Normally the pool of parked money is predictable-enough that the bank can lend out most of it. A bank's loan portfolio is not liquid and stable in value the way checking account deposits are, which is a risk for banks. So they keep some cash in reserve to meet unexpected withdrawals.
Two-year Treasury rate |
The problem for Silicon Valley Bank is that they matched too many of their deposits from technology companies with two-year and three-year government bonds. This year's rapid rise in interest rates means that the current re-sale value of these bonds is less than face value.

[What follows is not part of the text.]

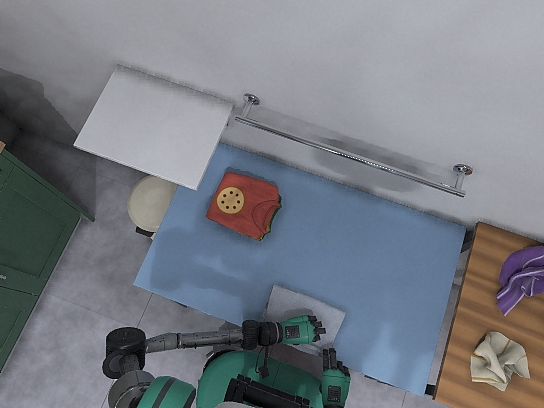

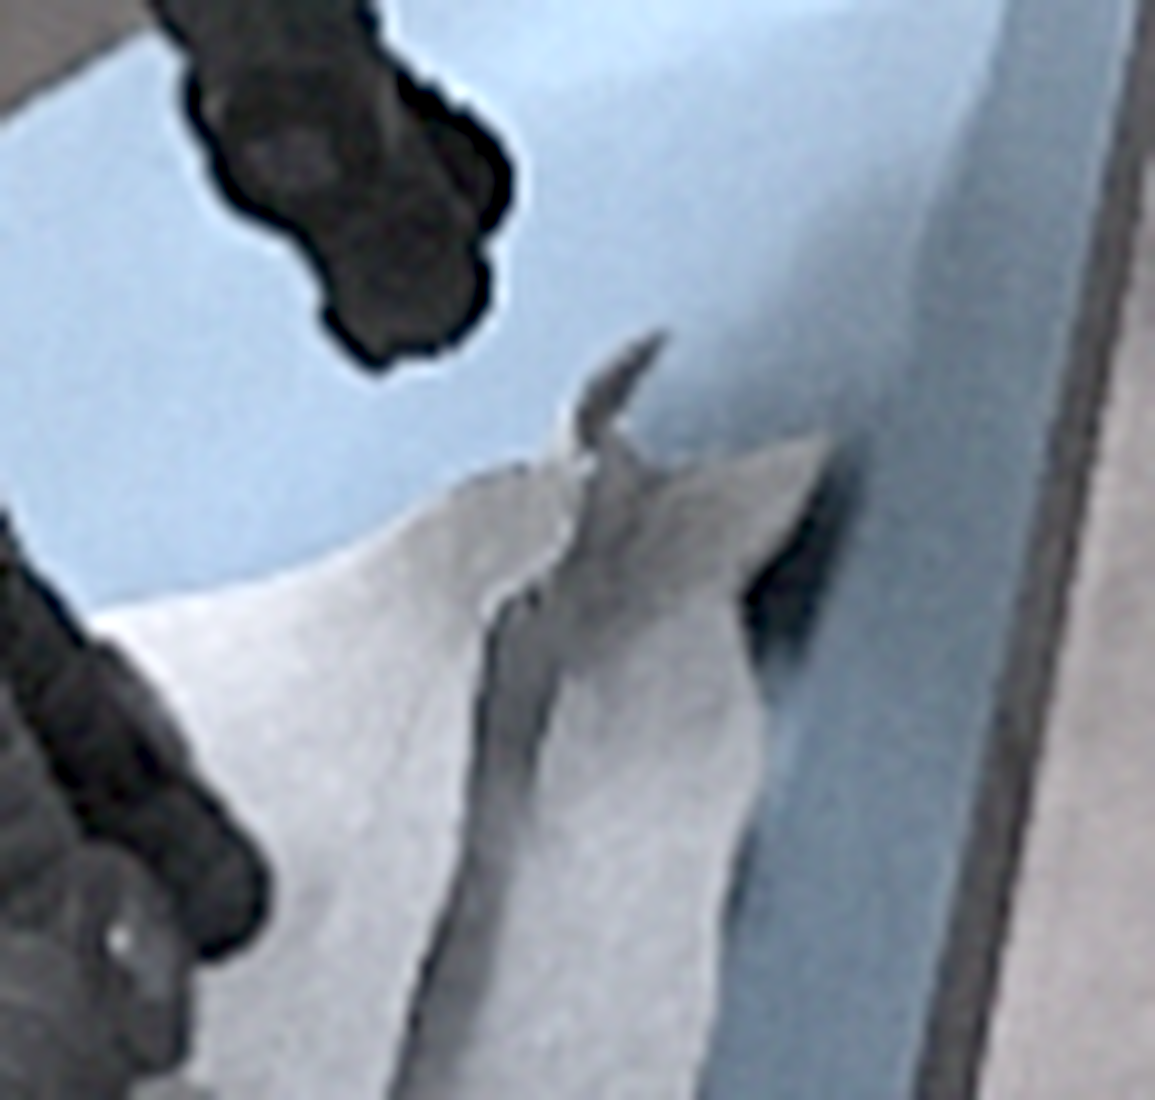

U.S. government bonds change price on their journey toward maturity. SVB's portfolio of government bonds lost value because when they bought them a year ago interest rates on two and three year Treasuries were about 2%. Today they are about 4.6%. If SVB needs to sell their three-year bonds to meet redemptions, those bonds still have two years until maturity. Someone buying those bonds expects to earn the current return on two-year bonds. The buyer will pay a discounted price reflecting the difference between 2% and 4.6% for the remaining two years. That price is about 96 cents on the dollar.
In an orderly and slow withdrawal of deposits the bank would hold the bonds to maturity and enjoy the 2% they earned. But if too many depositors want their money now, they must sell at present value. That total value is less than SVB owed depositors. Businesses with more than $250,000 in deposits became at risk. Worse, in the chaos of a failing bank, the business' money would be tied up, the accounting uncertain, and employees and vendors would not get paid on time. It would be chaos for them.

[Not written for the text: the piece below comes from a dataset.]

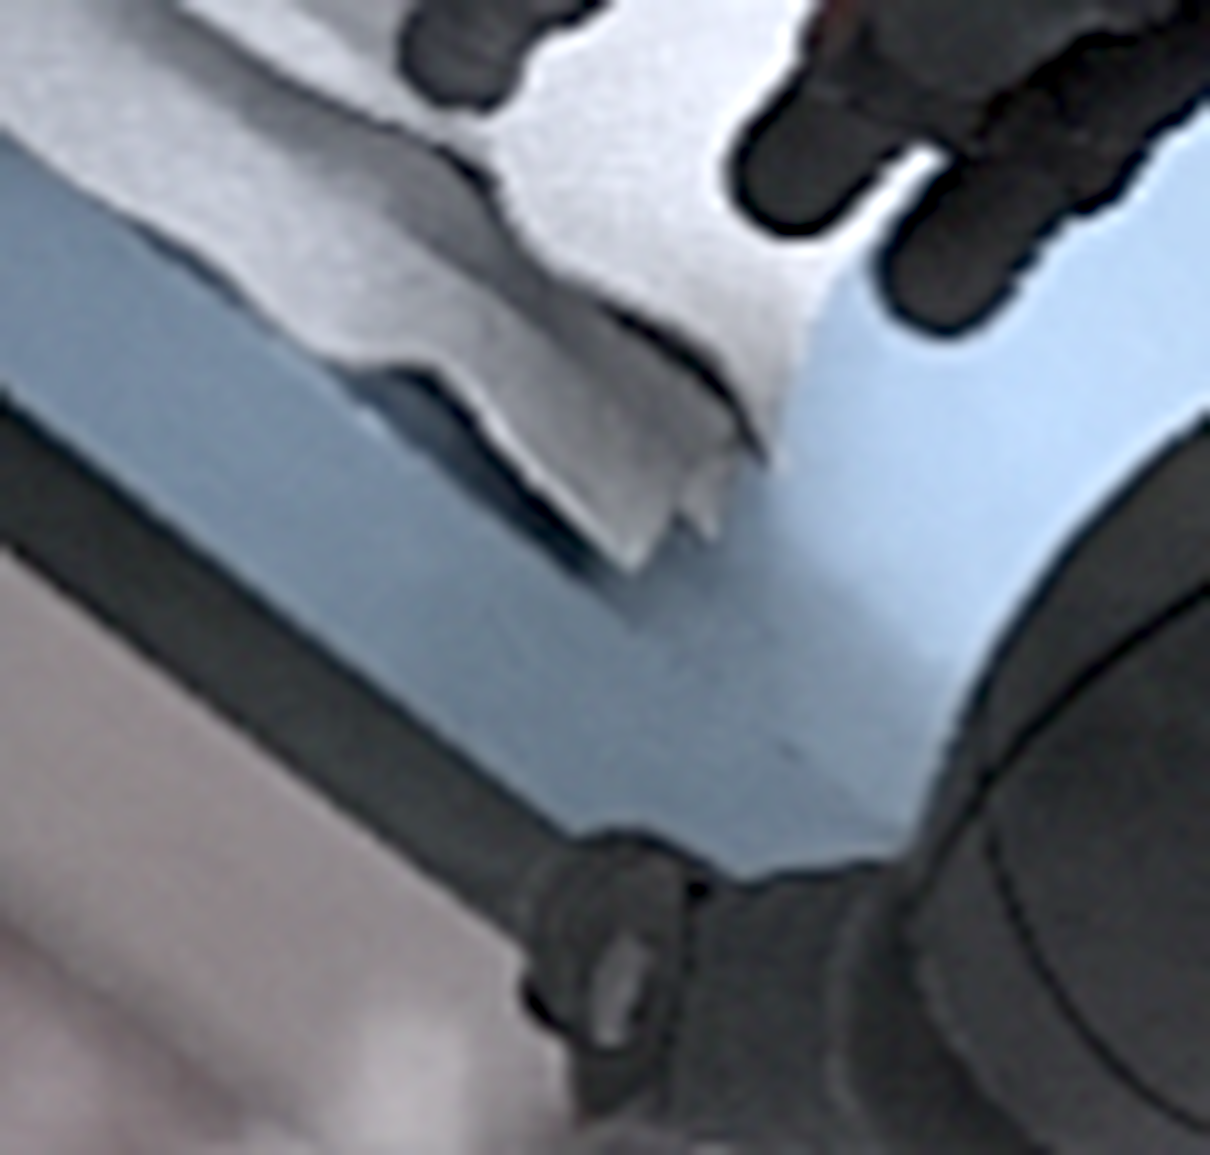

There was "career risk" for the company comptrollers and treasurers if their company lost money and bills did not get paid on time. The prudent--necessary--thing to do was withdraw deposits now from a questionable bank. That created the contagion.
Contagion risk |
So the Federal Reserve, the FDIC, and the Treasury did what they had to do. They assured the large depositors they would get all their money back. They protected the banking system. It was the right thing to do because it was the necessary thing to do. Chaos in the banking system doesn't just affect the wealthy. It affects everyone who gets a paycheck, pays a mortgage, or operates a business.
18 comments:
Great Explanation, but did a Tweet start the run? Tweet's starting runs on banks, very dangerous.
If I am understanding you correctly, the Government is once again bailing out a lot of very wealthy people, on the taxpayers dime, thus privatizing profits and socializing losses. It seems to me that the only ones really taking a hit are the taxpayers, as the stockholders who lose their money will on all likelihood find tax advantages in this debacle, and are most likely cushioned from being homeless or hungry by their other investments.
Thanks, Ed. Mostly I will answer your question "no." I wrote the post in order to show that that presumption, which is widespread and very powerful and persuasive, is wrong.
The stockholders in Silicon Valley Bank will be wiped out. Some of the people who will have invested will be wealthy, some poor. But they invested in stocks and will have lost it all.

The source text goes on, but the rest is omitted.